Nursing Assessment or Management or Intervention of HIV / AIDS

Nursing Assessment or Management or Intervention of HIV / AIDS According to Nursing Process:

The nursing care of patients with HITV/ADS is challenging because of the potential for any organ system to be the target of infections or cancer.

Nursing management of HIV
Fig: Nursing management of HIV

1. Nursing Assessment:

Nursing assessment includes identification of potential risk factors, including a history of risky sexual practices or IV/injection drug use.

  • Nutritional status,
  • Skin integrity,
  • Respiratory status,
  • Neurologic status,
  • Fluid and electrolyte balance,
  • Knowledge level.

2. Diagnosis:

The list of potential nursing diagnoses is extensive because of the complex nature of the disease:

  • Impaired skin integrity related to cutaneous manifestations of HIV infection, excoriation, and diarrhea.
  • Diarrhea related to enteric pathogens of HIV infection.
  • Risk for infection related to immunodeficiency.
  • Activity intolerance related weakness, fatigue, malnutrition, impaired F&E balance, and hypoxia associated with pulmonary infections.
  • Disturbed thought processes related to shortened attention span, impaired memory, confusion, and disorientation associated with HIV encephalopathy.
  • Ineffective airway clearance related to PCP, increased bronchial secretions, and decreased ability to cough related to weakness and fatigue.
  • Pain related to impaired perianal skin integrity secondary to diarrhea, KS, and peripheral neuropathy.
  • Imbalanced nutrition, less than body requirements related to decreased oral intake.

3. Planning & Goals:

Goals for a patient with HIVIAIDS may include:

  • Achievement and maintenance of skin integrity,
  • Resumption of usual bowel pattern,
  • Absence of infection,
  • Improve activity intolerance,
  • Improve thought processes,
  • Improve airway clearance,
  • Increase comfort,
  • Improve nutritional status,
  • Increase socialization,
  • Absence of complications,
  • Prevent/minimize development of new infections,
  • Maintain homeostasis,
  • Promote comfort,
  • Support psychosocial adjustment,
  • Provide information about disease process/prognosis and treatment needs.

4. Nursing Interventions:

The plan of care for a patient with AIDS is individualized to meet the needs of the patient.
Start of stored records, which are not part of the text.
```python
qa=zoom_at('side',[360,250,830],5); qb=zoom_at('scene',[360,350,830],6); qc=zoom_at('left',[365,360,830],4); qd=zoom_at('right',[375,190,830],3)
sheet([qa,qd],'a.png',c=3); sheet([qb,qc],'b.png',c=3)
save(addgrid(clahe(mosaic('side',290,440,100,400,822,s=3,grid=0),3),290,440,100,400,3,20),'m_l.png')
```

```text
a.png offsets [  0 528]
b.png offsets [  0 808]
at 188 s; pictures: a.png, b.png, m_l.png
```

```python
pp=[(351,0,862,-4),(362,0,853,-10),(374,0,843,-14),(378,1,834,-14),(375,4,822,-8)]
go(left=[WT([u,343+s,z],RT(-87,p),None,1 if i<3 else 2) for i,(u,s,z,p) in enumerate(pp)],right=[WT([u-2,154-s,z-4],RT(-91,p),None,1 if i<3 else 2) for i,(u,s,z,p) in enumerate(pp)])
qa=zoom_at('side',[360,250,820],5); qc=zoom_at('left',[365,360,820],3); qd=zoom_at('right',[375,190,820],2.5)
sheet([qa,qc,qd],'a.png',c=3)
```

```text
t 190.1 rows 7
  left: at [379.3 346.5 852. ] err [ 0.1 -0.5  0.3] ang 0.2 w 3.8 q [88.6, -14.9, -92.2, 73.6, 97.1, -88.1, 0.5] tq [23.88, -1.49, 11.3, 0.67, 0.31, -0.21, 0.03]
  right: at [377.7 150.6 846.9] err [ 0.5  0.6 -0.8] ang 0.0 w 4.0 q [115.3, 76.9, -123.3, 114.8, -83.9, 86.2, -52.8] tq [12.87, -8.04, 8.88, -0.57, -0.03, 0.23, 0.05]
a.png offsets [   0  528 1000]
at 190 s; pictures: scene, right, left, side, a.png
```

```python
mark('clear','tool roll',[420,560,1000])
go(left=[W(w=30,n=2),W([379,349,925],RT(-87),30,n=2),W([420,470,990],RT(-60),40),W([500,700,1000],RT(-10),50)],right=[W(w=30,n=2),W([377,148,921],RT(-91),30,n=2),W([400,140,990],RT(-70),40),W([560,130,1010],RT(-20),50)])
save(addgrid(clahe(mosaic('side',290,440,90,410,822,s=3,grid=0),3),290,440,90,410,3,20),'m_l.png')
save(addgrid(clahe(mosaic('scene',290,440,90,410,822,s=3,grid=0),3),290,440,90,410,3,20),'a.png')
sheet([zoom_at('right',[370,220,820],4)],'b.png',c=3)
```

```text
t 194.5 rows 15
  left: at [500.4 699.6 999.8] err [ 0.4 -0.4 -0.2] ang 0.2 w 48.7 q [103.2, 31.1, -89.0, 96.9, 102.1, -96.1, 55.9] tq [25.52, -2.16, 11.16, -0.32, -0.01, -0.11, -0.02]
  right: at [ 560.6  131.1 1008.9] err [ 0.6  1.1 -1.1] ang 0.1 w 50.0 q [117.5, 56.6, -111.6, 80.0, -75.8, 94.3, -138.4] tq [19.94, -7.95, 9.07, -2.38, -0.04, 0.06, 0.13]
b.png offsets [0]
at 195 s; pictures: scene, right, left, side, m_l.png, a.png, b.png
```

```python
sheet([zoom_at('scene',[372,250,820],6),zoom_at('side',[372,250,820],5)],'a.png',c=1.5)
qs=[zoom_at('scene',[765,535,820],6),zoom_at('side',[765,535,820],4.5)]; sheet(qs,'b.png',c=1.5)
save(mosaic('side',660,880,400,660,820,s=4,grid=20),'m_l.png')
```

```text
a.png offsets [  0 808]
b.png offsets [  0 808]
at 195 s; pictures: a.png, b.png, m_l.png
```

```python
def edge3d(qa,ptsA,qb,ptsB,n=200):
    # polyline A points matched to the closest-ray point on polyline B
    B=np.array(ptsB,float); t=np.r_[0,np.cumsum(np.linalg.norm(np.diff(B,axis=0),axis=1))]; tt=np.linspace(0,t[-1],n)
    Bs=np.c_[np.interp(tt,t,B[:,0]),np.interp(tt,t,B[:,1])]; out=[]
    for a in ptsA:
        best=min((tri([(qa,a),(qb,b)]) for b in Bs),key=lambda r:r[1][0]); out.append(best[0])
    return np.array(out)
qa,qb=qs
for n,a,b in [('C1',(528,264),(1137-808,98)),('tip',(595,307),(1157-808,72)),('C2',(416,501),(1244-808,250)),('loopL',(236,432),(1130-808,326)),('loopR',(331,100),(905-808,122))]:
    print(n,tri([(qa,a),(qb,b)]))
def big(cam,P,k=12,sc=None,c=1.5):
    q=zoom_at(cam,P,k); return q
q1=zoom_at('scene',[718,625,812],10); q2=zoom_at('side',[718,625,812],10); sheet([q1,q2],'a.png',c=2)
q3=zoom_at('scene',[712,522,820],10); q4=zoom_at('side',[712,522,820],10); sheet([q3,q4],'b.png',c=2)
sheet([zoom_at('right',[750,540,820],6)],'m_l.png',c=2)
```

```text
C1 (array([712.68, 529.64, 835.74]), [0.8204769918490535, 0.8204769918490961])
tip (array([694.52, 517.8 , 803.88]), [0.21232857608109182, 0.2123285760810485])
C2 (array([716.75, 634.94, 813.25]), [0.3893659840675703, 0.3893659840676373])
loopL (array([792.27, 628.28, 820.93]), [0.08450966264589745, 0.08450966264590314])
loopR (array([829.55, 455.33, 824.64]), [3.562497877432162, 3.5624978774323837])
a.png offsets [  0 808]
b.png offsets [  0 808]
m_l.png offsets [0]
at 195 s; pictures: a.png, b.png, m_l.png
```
  • Promote skin integrity: Patients are encouraged to avoid scratching; to use nonabrasive, nondrying soaps and apply non perfumed moisturizers; to perform regular oral care, and to clean the perianal area after each bowel movement with nonabrasive soap and water.
  • Promote usual bowel patterns: The nurse should monitor for frequency and consistency of stools and the patient’s reports of abdominal pain or cramping.
  • Prevent infection: The patient and the caregivers should monitor for signs of infection and laboratory test results that indicate infection.
  • Improve activity intolerance: Assist the patient in planning daily routines that maintain a balance between activity and rest.
  • Maintain thought processes: Family and support network members are instructed to speak to the patient in simple, clear language and give the patient sufficient time to respond to questions.
  • Improve airway clearance: Coughing, deep breathing, postural drainage, percussion and vibration is provided for as often as every 2 hours to prevent stasis of secretions and to promote airway clearance.
  • Relieve pain and discomfort: Use of soft cushions and foam pads may increase comfort as well as administration of NSAIDS and opioids.
  • Improve nutritional status: The patient is encouraged to eat foods that are easy to swallow and to avoid rough, spicy, and sticky food items.

5. Evaluation:

Expected patient outcomes may include:

  • Achieved and maintained of skin integrity,
  • Resumption of usual bowel pattern,
  • Absence of infection,
  • Improved activity intolerance,
  • Improved thought processes,
  • Improved airway clearance,
  • Increased comfort,
  • Improved nutritional status,
  • Increased socialization,
  • Absence of complications.

6. Discharge an d Home Care Guidelines:

Before discharge, the nurse should educate the patient and the family about precautions and the transmission of HIV/AIDS.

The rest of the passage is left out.